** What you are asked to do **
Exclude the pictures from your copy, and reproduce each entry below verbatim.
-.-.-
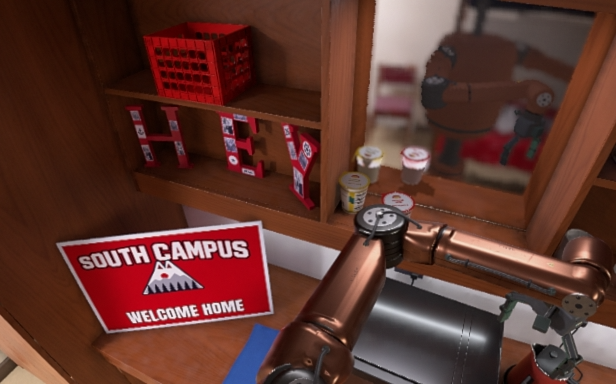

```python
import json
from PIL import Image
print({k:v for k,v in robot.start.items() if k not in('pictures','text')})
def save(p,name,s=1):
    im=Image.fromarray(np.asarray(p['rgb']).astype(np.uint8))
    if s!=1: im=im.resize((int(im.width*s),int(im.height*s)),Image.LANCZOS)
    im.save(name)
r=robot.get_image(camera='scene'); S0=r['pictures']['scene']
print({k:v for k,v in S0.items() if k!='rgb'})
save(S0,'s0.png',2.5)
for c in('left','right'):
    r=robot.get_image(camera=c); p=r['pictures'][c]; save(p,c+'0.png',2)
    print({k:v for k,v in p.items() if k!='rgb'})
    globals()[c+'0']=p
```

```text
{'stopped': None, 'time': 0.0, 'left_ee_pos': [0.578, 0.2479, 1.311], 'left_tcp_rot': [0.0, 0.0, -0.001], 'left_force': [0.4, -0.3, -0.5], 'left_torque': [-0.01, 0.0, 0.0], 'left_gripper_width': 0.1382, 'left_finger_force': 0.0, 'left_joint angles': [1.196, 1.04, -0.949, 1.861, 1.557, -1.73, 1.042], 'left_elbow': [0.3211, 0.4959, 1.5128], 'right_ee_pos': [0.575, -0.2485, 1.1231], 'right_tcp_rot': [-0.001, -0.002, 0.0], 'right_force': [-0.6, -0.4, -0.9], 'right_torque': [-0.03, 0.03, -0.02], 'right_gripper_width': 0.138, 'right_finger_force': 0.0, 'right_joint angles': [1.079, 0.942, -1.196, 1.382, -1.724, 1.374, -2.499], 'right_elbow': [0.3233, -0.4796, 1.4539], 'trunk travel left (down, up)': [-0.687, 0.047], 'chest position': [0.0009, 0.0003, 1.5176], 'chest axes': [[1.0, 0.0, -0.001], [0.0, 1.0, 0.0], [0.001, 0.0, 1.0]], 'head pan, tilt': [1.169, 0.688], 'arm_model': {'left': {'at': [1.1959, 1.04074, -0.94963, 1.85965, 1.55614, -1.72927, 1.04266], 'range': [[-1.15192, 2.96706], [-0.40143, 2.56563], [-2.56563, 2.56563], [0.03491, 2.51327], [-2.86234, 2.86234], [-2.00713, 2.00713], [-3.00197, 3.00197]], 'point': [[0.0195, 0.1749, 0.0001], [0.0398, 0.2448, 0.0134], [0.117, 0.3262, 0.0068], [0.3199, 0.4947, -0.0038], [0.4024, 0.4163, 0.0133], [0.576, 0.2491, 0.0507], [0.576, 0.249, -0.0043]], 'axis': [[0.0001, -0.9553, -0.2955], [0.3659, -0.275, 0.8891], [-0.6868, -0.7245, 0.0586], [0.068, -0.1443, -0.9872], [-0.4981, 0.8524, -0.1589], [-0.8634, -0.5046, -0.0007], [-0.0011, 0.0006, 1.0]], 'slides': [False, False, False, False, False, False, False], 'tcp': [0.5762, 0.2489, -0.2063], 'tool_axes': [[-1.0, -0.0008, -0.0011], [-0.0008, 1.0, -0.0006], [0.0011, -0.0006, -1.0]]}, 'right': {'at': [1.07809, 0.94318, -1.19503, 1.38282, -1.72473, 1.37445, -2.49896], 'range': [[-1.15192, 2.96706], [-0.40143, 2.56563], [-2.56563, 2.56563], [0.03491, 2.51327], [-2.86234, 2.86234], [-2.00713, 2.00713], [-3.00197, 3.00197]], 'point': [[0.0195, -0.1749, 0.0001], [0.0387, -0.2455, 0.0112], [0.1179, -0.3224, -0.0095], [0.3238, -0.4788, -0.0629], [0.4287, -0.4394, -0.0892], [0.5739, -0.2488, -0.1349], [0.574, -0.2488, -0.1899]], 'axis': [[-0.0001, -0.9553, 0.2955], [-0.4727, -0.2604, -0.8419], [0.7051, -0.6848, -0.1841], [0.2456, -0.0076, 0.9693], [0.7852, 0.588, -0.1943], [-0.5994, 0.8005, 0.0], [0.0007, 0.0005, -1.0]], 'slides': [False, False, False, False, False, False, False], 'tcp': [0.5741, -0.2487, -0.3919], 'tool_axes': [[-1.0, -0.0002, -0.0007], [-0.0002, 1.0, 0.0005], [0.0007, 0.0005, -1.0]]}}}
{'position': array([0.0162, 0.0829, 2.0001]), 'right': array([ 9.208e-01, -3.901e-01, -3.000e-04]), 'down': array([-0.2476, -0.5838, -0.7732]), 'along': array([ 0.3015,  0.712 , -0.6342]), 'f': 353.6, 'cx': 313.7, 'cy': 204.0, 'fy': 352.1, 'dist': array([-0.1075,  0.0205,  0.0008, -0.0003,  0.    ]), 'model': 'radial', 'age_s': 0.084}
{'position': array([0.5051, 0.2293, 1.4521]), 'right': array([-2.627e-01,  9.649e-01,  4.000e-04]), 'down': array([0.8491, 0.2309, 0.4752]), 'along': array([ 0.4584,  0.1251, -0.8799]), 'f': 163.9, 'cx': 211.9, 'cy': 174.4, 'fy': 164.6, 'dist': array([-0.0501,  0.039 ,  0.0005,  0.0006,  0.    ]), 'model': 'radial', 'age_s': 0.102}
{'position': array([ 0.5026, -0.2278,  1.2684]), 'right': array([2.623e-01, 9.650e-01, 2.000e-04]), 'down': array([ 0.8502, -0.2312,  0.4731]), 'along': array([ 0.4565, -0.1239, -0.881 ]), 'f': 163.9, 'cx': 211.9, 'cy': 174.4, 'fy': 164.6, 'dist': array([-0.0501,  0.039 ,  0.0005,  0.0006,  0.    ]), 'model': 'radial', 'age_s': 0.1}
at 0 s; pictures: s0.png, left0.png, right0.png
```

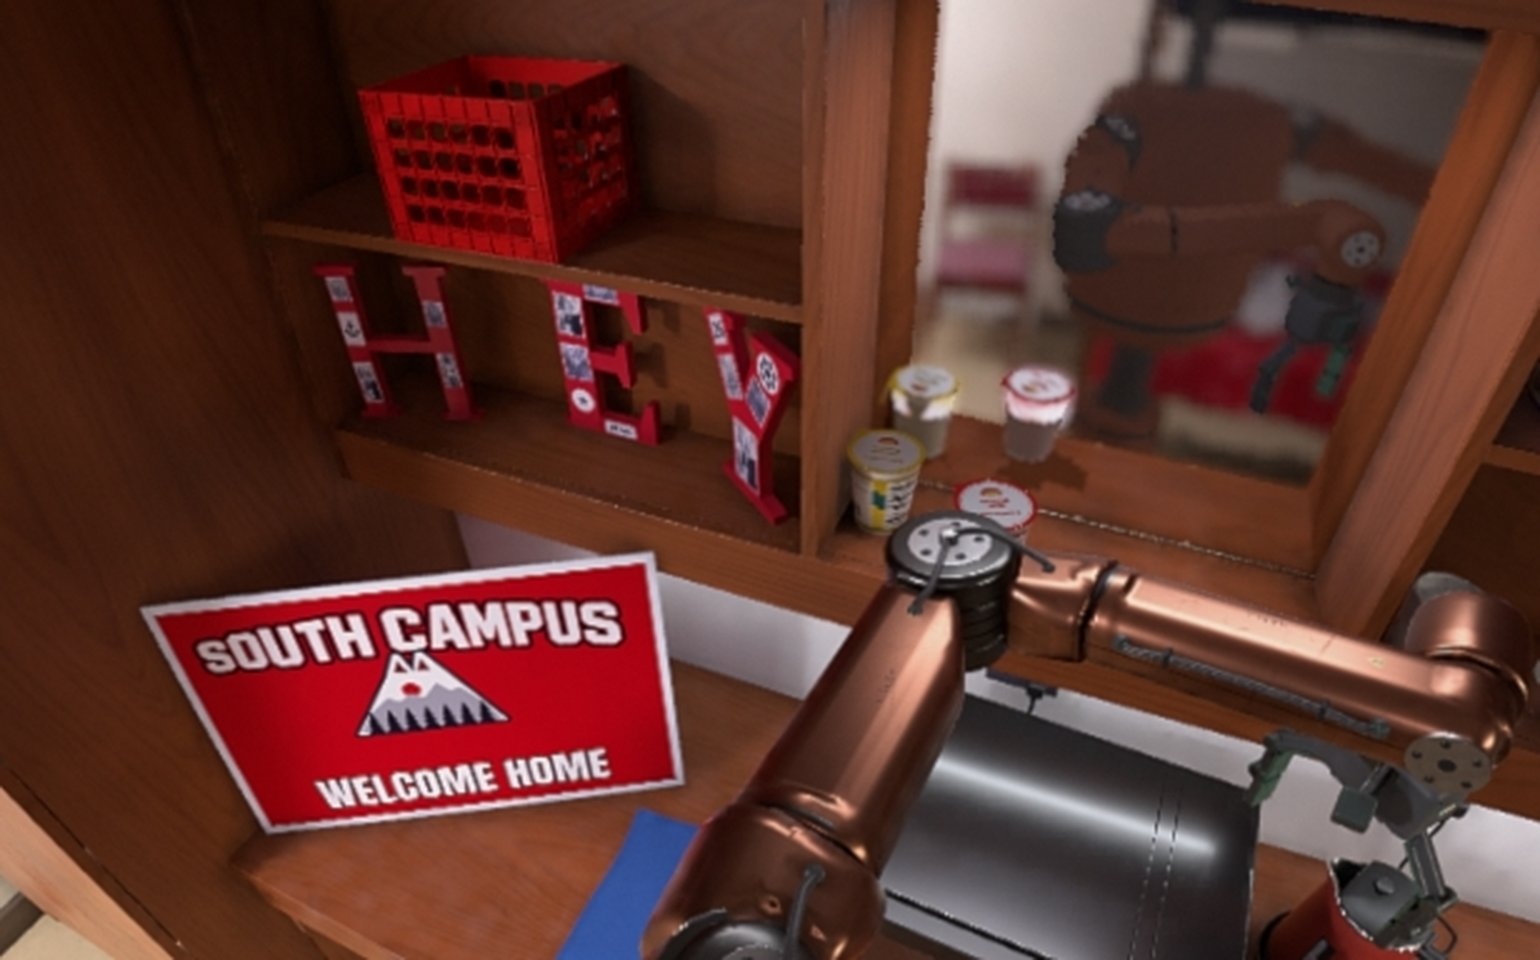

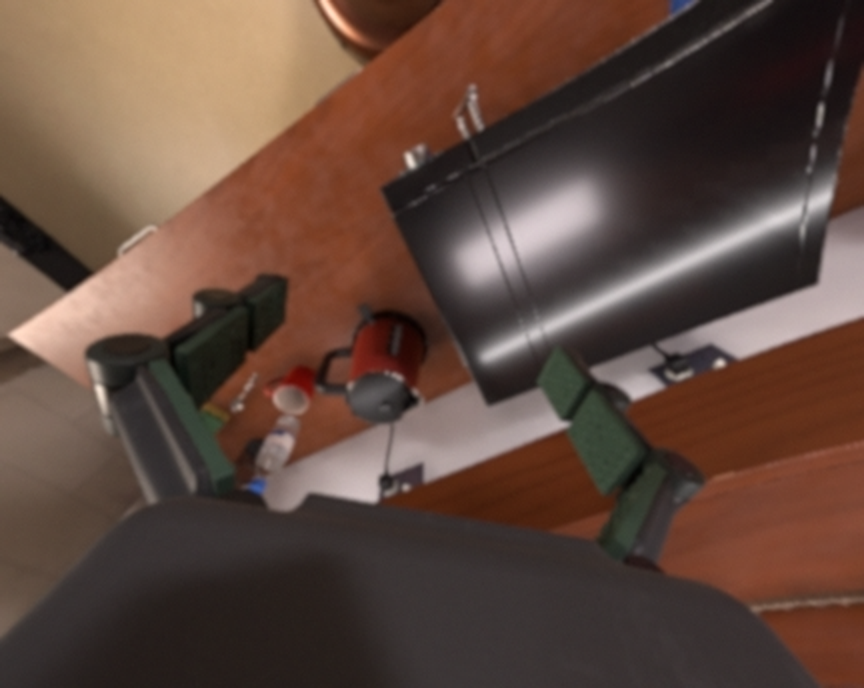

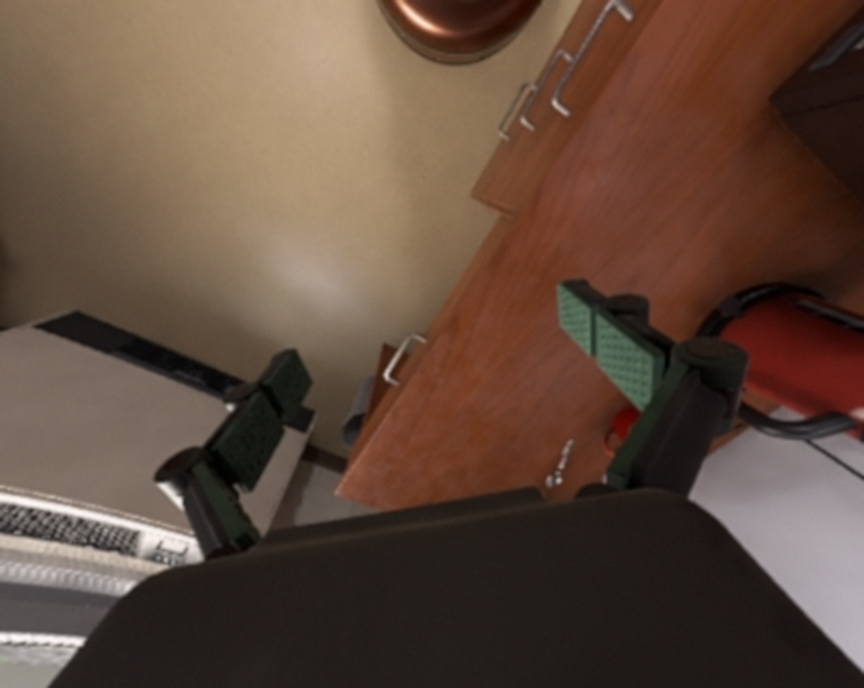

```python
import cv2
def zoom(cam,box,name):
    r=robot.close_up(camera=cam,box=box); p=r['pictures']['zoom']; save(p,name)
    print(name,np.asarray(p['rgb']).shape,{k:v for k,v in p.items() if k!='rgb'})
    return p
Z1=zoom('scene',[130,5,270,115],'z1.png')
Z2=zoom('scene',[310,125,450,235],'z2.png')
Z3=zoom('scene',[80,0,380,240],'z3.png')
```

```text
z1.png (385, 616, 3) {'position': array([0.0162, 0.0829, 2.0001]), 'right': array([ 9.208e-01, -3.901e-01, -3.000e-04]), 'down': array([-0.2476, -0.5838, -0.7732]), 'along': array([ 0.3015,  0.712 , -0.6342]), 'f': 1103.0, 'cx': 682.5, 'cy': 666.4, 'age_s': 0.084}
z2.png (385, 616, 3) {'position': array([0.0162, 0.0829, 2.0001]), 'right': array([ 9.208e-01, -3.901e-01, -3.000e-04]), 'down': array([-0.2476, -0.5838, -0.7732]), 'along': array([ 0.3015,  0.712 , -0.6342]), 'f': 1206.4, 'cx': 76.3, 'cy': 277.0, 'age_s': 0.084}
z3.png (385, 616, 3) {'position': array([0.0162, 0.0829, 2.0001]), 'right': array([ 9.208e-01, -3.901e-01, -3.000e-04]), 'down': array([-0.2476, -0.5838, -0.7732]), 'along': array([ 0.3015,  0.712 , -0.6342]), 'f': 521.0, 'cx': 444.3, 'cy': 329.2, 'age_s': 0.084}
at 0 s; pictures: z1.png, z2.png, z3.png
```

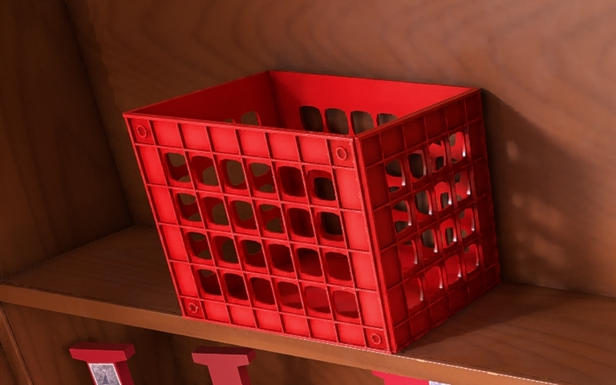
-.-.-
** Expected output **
```python
import json
from PIL import Image
print({k:v for k,v in robot.start.items() if k not in('pictures','text')})
def save(p,name,s=1):
    im=Image.fromarray(np.asarray(p['rgb']).astype(np.uint8))
    if s!=1: im=im.resize((int(im.width*s),int(im.height*s)),Image.LANCZOS)
    im.save(name)
r=robot.get_image(camera='scene'); S0=r['pictures']['scene']
print({k:v for k,v in S0.items() if k!='rgb'})
save(S0,'s0.png',2.5)
for c in('left','right'):
    r=robot.get_image(camera=c); p=r['pictures'][c]; save(p,c+'0.png',2)
    print({k:v for k,v in p.items() if k!='rgb'})
    globals()[c+'0']=p
```

```text
{'stopped': None, 'time': 0.0, 'left_ee_pos': [0.578, 0.2479, 1.311], 'left_tcp_rot': [0.0, 0.0, -0.001], 'left_force': [0.4, -0.3, -0.5], 'left_torque': [-0.01, 0.0, 0.0], 'left_gripper_width': 0.1382, 'left_finger_force': 0.0, 'left_joint angles': [1.196, 1.04, -0.949, 1.861, 1.557, -1.73, 1.042], 'left_elbow': [0.3211, 0.4959, 1.5128], 'right_ee_pos': [0.575, -0.2485, 1.1231], 'right_tcp_rot': [-0.001, -0.002, 0.0], 'right_force': [-0.6, -0.4, -0.9], 'right_torque': [-0.03, 0.03, -0.02], 'right_gripper_width': 0.138, 'right_finger_force': 0.0, 'right_joint angles': [1.079, 0.942, -1.196, 1.382, -1.724, 1.374, -2.499], 'right_elbow': [0.3233, -0.4796, 1.4539], 'trunk travel left (down, up)': [-0.687, 0.047], 'chest position': [0.0009, 0.0003, 1.5176], 'chest axes': [[1.0, 0.0, -0.001], [0.0, 1.0, 0.0], [0.001, 0.0, 1.0]], 'head pan, tilt': [1.169, 0.688], 'arm_model': {'left': {'at': [1.1959, 1.04074, -0.94963, 1.85965, 1.55614, -1.72927, 1.04266], 'range': [[-1.15192, 2.96706], [-0.40143, 2.56563], [-2.56563, 2.56563], [0.03491, 2.51327], [-2.86234, 2.86234], [-2.00713, 2.00713], [-3.00197, 3.00197]], 'point': [[0.0195, 0.1749, 0.0001], [0.0398, 0.2448, 0.0134], [0.117, 0.3262, 0.0068], [0.3199, 0.4947, -0.0038], [0.4024, 0.4163, 0.0133], [0.576, 0.2491, 0.0507], [0.576, 0.249, -0.0043]], 'axis': [[0.0001, -0.9553, -0.2955], [0.3659, -0.275, 0.8891], [-0.6868, -0.7245, 0.0586], [0.068, -0.1443, -0.9872], [-0.4981, 0.8524, -0.1589], [-0.8634, -0.5046, -0.0007], [-0.0011, 0.0006, 1.0]], 'slides': [False, False, False, False, False, False, False], 'tcp': [0.5762, 0.2489, -0.2063], 'tool_axes': [[-1.0, -0.0008, -0.0011], [-0.0008, 1.0, -0.0006], [0.0011, -0.0006, -1.0]]}, 'right': {'at': [1.07809, 0.94318, -1.19503, 1.38282, -1.72473, 1.37445, -2.49896], 'range': [[-1.15192, 2.96706], [-0.40143, 2.56563], [-2.56563, 2.56563], [0.03491, 2.51327], [-2.86234, 2.86234], [-2.00713, 2.00713], [-3.00197, 3.00197]], 'point': [[0.0195, -0.1749, 0.0001], [0.0387, -0.2455, 0.0112], [0.1179, -0.3224, -0.0095], [0.3238, -0.4788, -0.0629], [0.4287, -0.4394, -0.0892], [0.5739, -0.2488, -0.1349], [0.574, -0.2488, -0.1899]], 'axis': [[-0.0001, -0.9553, 0.2955], [-0.4727, -0.2604, -0.8419], [0.7051, -0.6848, -0.1841], [0.2456, -0.0076, 0.9693], [0.7852, 0.588, -0.1943], [-0.5994, 0.8005, 0.0], [0.0007, 0.0005, -1.0]], 'slides': [False, False, False, False, False, False, False], 'tcp': [0.5741, -0.2487, -0.3919], 'tool_axes': [[-1.0, -0.0002, -0.0007], [-0.0002, 1.0, 0.0005], [0.0007, 0.0005, -1.0]]}}}
{'position': array([0.0162, 0.0829, 2.0001]), 'right': array([ 9.208e-01, -3.901e-01, -3.000e-04]), 'down': array([-0.2476, -0.5838, -0.7732]), 'along': array([ 0.3015,  0.712 , -0.6342]), 'f': 353.6, 'cx': 313.7, 'cy': 204.0, 'fy': 352.1, 'dist': array([-0.1075,  0.0205,  0.0008, -0.0003,  0.    ]), 'model': 'radial', 'age_s': 0.084}
{'position': array([0.5051, 0.2293, 1.4521]), 'right': array([-2.627e-01,  9.649e-01,  4.000e-04]), 'down': array([0.8491, 0.2309, 0.4752]), 'along': array([ 0.4584,  0.1251, -0.8799]), 'f': 163.9, 'cx': 211.9, 'cy': 174.4, 'fy': 164.6, 'dist': array([-0.0501,  0.039 ,  0.0005,  0.0006,  0.    ]), 'model': 'radial', 'age_s': 0.102}
{'position': array([ 0.5026, -0.2278,  1.2684]), 'right': array([2.623e-01, 9.650e-01, 2.000e-04]), 'down': array([ 0.8502, -0.2312,  0.4731]), 'along': array([ 0.4565, -0.1239, -0.881 ]), 'f': 163.9, 'cx': 211.9, 'cy': 174.4, 'fy': 164.6, 'dist': array([-0.0501,  0.039 ,  0.0005,  0.0006,  0.    ]), 'model': 'radial', 'age_s': 0.1}
at 0 s; pictures: s0.png, left0.png, right0.png
```




```python
import cv2
def zoom(cam,box,name):
    r=robot.close_up(camera=cam,box=box); p=r['pictures']['zoom']; save(p,name)
    print(name,np.asarray(p['rgb']).shape,{k:v for k,v in p.items() if k!='rgb'})
    return p
Z1=zoom('scene',[130,5,270,115],'z1.png')
Z2=zoom('scene',[310,125,450,235],'z2.png')
Z3=zoom('scene',[80,0,380,240],'z3.png')
```

```text
z1.png (385, 616, 3) {'position': array([0.0162, 0.0829, 2.0001]), 'right': array([ 9.208e-01, -3.901e-01, -3.000e-04]), 'down': array([-0.2476, -0.5838, -0.7732]), 'along': array([ 0.3015,  0.712 , -0.6342]), 'f': 1103.0, 'cx': 682.5, 'cy': 666.4, 'age_s': 0.084}
z2.png (385, 616, 3) {'position': array([0.0162, 0.0829, 2.0001]), 'right': array([ 9.208e-01, -3.901e-01, -3.000e-04]), 'down': array([-0.2476, -0.5838, -0.7732]), 'along': array([ 0.3015,  0.712 , -0.6342]), 'f': 1206.4, 'cx': 76.3, 'cy': 277.0, 'age_s': 0.084}
z3.png (385, 616, 3) {'position': array([0.0162, 0.0829, 2.0001]), 'right': array([ 9.208e-01, -3.901e-01, -3.000e-04]), 'down': array([-0.2476, -0.5838, -0.7732]), 'along': array([ 0.3015,  0.712 , -0.6342]), 'f': 521.0, 'cx': 444.3, 'cy': 329.2, 'age_s': 0.084}
at 0 s; pictures: z1.png, z2.png, z3.png
```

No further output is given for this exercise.